No one will ever hear his poems again, my brain parroted, and I realised with a pang of anger that this was the last place for me to share my stories too. My legacy. My art.
“Michelle?” I called for her just before she walked out the door.
She turned back. “Yes?”
“Would you like to hear a story?”
Oh, it felt wonderful to tell the stories again. I dived into the one about the suit who had pleaded for his life in no less than six different languages before his mouth was so full of paint he could not utter another word. Michelle didn’t scream or run away. She would gasp and scrunch up her face at some of the more gory details, but she stayed. She even smiled, too.
“That was . . . quite . . . something else, wasn’t it?” she said, laughing nervously as I wrapped up the story of the fat suit who’d looked on in horrific awe at the twelve puncture marks in his belly before my knife painted his throat scarlet. ‘That explains the laundry tip,’ she said with a wink, clearly not believing the truth of my words.
But I felt like myself again. High.
The next day, my pain was worse. And there was no more they could do for me. The oncologist apologised and left. Michelle hung back.
“Tell me another story,” she asked and the pain immediately lessened. I dived into another masterpiece, spurred on by that beckoning smile of hers. I told her the one about the suit I had turned into a gory feast for the eyes. A particular favourite of mine. Hers too it would seem.
“I’m going to miss your stories,” she said once the paint of my story had dried.

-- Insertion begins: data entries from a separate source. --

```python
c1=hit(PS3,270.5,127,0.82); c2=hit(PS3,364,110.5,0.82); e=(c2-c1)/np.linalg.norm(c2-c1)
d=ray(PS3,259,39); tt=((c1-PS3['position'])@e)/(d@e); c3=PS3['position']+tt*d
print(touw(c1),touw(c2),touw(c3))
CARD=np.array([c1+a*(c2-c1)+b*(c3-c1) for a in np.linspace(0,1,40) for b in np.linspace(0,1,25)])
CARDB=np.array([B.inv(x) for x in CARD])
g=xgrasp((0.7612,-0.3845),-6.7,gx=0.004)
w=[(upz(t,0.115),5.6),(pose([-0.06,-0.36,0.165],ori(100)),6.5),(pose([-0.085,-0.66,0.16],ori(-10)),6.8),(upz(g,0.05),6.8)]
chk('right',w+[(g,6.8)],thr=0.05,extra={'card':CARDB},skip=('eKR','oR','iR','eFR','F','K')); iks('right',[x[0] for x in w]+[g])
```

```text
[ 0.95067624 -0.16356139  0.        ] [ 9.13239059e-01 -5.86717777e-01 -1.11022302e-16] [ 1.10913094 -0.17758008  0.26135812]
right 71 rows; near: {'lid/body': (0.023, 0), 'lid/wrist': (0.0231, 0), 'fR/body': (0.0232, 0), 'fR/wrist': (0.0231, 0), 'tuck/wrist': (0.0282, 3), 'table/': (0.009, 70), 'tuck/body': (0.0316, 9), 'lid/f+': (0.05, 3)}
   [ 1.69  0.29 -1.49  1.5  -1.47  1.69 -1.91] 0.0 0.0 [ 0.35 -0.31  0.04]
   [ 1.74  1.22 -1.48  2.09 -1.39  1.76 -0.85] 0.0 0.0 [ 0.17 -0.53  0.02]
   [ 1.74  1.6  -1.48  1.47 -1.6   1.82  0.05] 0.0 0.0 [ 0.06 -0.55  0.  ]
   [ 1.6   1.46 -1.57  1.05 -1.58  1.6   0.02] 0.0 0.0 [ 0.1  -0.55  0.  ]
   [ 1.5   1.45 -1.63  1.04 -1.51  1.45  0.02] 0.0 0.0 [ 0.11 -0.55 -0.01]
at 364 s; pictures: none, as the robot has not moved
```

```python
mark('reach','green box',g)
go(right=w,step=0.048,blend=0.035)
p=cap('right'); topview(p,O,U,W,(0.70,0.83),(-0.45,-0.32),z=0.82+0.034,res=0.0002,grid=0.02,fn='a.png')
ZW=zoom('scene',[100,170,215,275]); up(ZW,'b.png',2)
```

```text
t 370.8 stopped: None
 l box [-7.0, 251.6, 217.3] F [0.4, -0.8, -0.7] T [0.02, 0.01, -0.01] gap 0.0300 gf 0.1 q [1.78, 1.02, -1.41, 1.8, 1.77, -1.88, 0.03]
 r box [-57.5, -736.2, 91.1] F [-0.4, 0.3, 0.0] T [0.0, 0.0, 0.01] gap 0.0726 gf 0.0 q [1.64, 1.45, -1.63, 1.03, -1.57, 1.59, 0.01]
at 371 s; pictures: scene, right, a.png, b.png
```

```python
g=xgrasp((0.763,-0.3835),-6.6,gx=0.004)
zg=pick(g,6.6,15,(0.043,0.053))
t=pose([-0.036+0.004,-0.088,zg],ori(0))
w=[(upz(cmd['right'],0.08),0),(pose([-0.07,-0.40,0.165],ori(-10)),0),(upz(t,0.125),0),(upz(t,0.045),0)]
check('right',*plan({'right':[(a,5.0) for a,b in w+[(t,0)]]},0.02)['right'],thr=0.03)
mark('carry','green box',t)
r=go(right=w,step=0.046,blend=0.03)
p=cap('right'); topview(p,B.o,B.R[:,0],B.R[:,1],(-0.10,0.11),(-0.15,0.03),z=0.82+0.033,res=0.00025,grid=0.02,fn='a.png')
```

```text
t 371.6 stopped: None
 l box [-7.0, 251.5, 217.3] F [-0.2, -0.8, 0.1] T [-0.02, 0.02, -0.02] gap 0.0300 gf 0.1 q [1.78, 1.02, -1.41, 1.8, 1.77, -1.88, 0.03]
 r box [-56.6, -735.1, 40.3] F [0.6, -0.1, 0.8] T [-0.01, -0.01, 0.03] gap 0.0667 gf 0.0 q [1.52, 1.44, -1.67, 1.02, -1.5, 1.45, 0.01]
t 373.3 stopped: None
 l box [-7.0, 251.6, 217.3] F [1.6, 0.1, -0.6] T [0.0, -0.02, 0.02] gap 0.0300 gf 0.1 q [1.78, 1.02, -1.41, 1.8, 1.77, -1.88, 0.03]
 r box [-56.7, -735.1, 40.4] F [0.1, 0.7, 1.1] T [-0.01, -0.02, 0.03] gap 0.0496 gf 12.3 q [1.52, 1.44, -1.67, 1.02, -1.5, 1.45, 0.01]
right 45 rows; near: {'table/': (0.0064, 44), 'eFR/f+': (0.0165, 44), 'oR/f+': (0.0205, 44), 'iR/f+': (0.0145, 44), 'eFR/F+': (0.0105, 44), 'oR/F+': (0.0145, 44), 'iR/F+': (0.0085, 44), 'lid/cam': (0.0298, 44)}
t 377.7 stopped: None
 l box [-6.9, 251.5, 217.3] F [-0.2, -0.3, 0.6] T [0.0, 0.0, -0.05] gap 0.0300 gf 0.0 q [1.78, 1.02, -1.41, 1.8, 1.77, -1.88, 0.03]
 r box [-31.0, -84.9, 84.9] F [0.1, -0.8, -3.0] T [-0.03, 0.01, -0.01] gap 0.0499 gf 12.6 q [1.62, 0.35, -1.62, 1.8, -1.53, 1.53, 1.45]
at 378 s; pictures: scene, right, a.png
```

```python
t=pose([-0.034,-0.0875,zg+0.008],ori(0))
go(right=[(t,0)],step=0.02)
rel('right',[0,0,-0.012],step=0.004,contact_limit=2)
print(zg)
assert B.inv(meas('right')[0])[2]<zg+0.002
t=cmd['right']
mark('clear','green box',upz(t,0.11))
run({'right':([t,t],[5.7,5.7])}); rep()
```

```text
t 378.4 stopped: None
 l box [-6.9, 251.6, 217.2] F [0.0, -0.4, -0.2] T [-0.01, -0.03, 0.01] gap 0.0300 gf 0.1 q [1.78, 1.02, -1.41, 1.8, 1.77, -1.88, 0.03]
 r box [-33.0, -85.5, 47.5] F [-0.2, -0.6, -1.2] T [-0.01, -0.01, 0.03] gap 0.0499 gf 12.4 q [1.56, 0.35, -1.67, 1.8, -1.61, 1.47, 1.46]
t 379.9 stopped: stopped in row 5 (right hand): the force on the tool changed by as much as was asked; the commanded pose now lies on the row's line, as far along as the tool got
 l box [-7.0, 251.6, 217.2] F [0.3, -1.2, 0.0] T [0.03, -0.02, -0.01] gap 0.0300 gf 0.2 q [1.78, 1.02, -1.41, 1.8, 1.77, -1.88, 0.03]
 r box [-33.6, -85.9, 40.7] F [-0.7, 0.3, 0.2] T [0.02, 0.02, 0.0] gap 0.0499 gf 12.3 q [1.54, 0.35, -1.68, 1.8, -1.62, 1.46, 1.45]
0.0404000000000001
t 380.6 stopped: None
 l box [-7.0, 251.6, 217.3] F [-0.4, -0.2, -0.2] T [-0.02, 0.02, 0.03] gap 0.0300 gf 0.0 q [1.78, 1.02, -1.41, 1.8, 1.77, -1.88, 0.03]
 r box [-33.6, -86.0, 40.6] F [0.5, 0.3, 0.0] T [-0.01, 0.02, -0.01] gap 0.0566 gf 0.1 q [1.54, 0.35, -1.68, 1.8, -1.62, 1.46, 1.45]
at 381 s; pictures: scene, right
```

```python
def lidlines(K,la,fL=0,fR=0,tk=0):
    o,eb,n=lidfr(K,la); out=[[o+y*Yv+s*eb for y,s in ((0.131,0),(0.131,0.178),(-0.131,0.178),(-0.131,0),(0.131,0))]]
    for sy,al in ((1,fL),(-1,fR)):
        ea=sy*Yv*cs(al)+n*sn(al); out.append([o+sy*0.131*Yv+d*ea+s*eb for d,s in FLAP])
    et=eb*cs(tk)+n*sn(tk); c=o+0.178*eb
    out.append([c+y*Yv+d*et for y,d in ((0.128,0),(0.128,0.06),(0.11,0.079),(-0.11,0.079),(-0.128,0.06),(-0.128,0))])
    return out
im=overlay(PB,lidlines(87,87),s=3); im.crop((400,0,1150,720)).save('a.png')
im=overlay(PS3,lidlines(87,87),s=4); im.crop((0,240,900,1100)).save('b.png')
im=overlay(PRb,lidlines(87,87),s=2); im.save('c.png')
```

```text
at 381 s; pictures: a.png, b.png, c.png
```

“They were my high.” Confession at last.
Her eyes narrowed as if she was trying to read my soul. Her wicked smile hadn’t faltered, not even when the paint of my story had decorated the entire floor. I noticed her hand twitched, fingers tightening around air, then relaxing as she said, “Goodnight, Humfrey.”
I awoke later to a melody. A low humming, coming from a person bathed in darkness.
“My sweet, I am your angel of mercy,” the voice sang. Michelle.
“What are you doing?” I asked, bringing my hands up — or trying. She’d tied them to the bed.
“Seeking my next high,” she said sweetly, then shot me that wicked smile. “You understand.”
Panic rose in me. Was this how a canvas felt before I splashed it with paint?
“You were a serial killer,” she said, securing the last knot. I couldn’t move.
“I was an artist.”
Her smile turned wry. “So am I.”
Then her hands tightened around my throat.